Transformers typically undergo semi-supervised learning that involves unsupervised pretraining, followed by supervised fine-tuning. Residing between supervised and unsupervised learning, semi-supervised learning accepts data that’s partially labeled or where the majority of the data lacks labels. In this case, Transformers are first subjected to “unknown” data for which no previously defined labels exist and must teach themselves to classify the data, processing the unlabeled data to learn from its inherent structure. During the fine-tuning process, Transformers train on labeled datasets so they learn to accomplish particular tasks, like answering questions, analyzing sentiment, and paraphrasing documents.

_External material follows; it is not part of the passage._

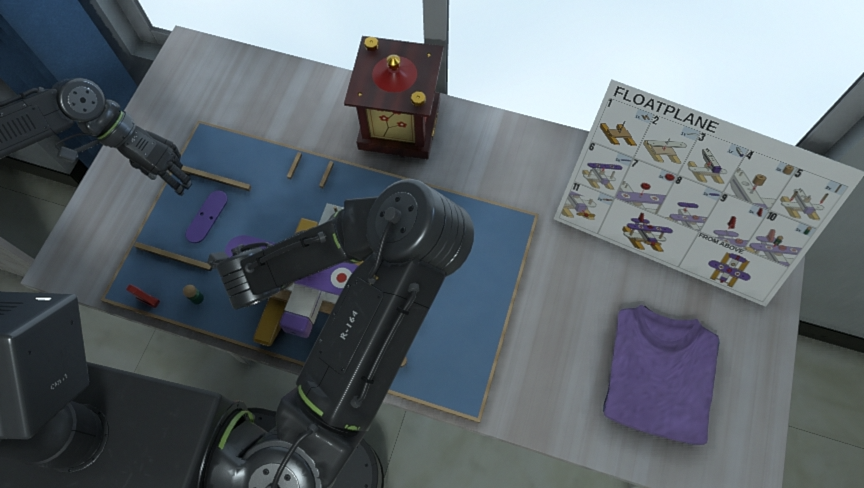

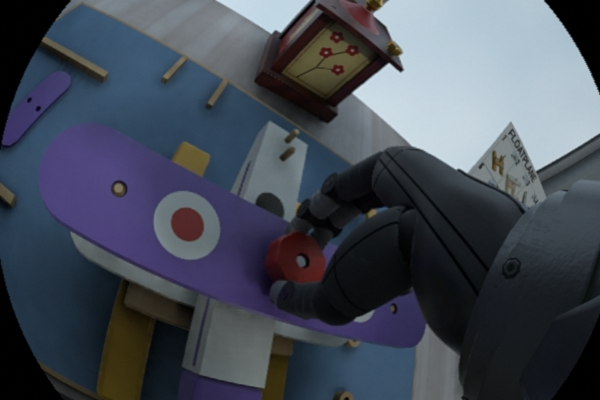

It’s a form of transfer learning, or storing knowledge gained while solving one problem and applying it to a different — but related — problem. The pretraining step helps the model learn general features that can be reused on the target task, boosting its accuracy.

Attention has the added benefit of boosting model training speed. Because Transformers aren’t sequential, they can be more easily parallelized, and larger and larger models can be trained with significant — but not unattainable — increases in compute. Running on 16 Google TPUv3 special-built processors, AlphaFold took a few weeks to train, while OpenAI’s music-generating Jukebox took over a month across hundreds of Nvidia V100 graphics cards.

The business value of Transformers

Transformers have been widely deployed in the real world. Viable is using the Transformer-powered GPT-3 to analyze customer feedback, identifying themes and sentiment from surveys, help desk tickets, live chat logs, reviews, and more. Algolia, another startup, is using it to improve its web search products.

More exciting use cases lie beyond the language domain. In January, OpenAI took the wraps off DALL-E, a text-to-image engine that’s essentially a visual idea generator. Given a text prompt, it generates images to match the prompt, filling in the blanks when the prompt implies the image must contain a detail that isn’t explicitly stated.

OpenAI predicts that DALL-E could someday augment — or even replace — 3D rendering engines. For example, architects could use the tool to visualize buildings, while graphic artists could apply it to software and video game design. In another point in DALL-E’s favor, the Transformer-driven tool can combine disparate ideas to synthesize objects, some of which are unlikely to exist in the real world — like a hybrid of a snail and a harp.

“DALL-E shows creativity, producing useful conceptual images for product, fashion, and interior design,” Gary Grossman, global lead at Edelman’s AI center of excellence, wrote in a recent blog post. “DALL-E could support creative brainstorming … either with thought starters or, one day, producing final conceptual images. Time will tell whether this will replace people performing these tasks or simply be another tool to boost efficiency and creativity.”

We will eventually see Transformer-based models that can go one step further, synthesizing not just pictures but videos from whole cloth. These types of systems have been detailed in academic literature. Other, related applications may soon — or already — include generating realistic voices, recognizing speech, parsing medical records, predicting stock prices, and creating computer code.

Indeed, Transformers have immense potential in the enterprise, which is one of the reasons the global AI market is anticipated to be worth $266.92 billion by 2027. Transformer-powered apps could enable workers to spend their time on less menial, more meaningful work, bolstering productivity. The McKinsey Global Institute predicts technology like Transformers will result in a 1.2% increase in gross domestic product growth (GDP) for the next 10 years and help capture an additional 20% to 25% in net economic benefits — $13 trillion globally — in the next 12 years.

Businesses that ignore the potential of Transformers do so at their peril.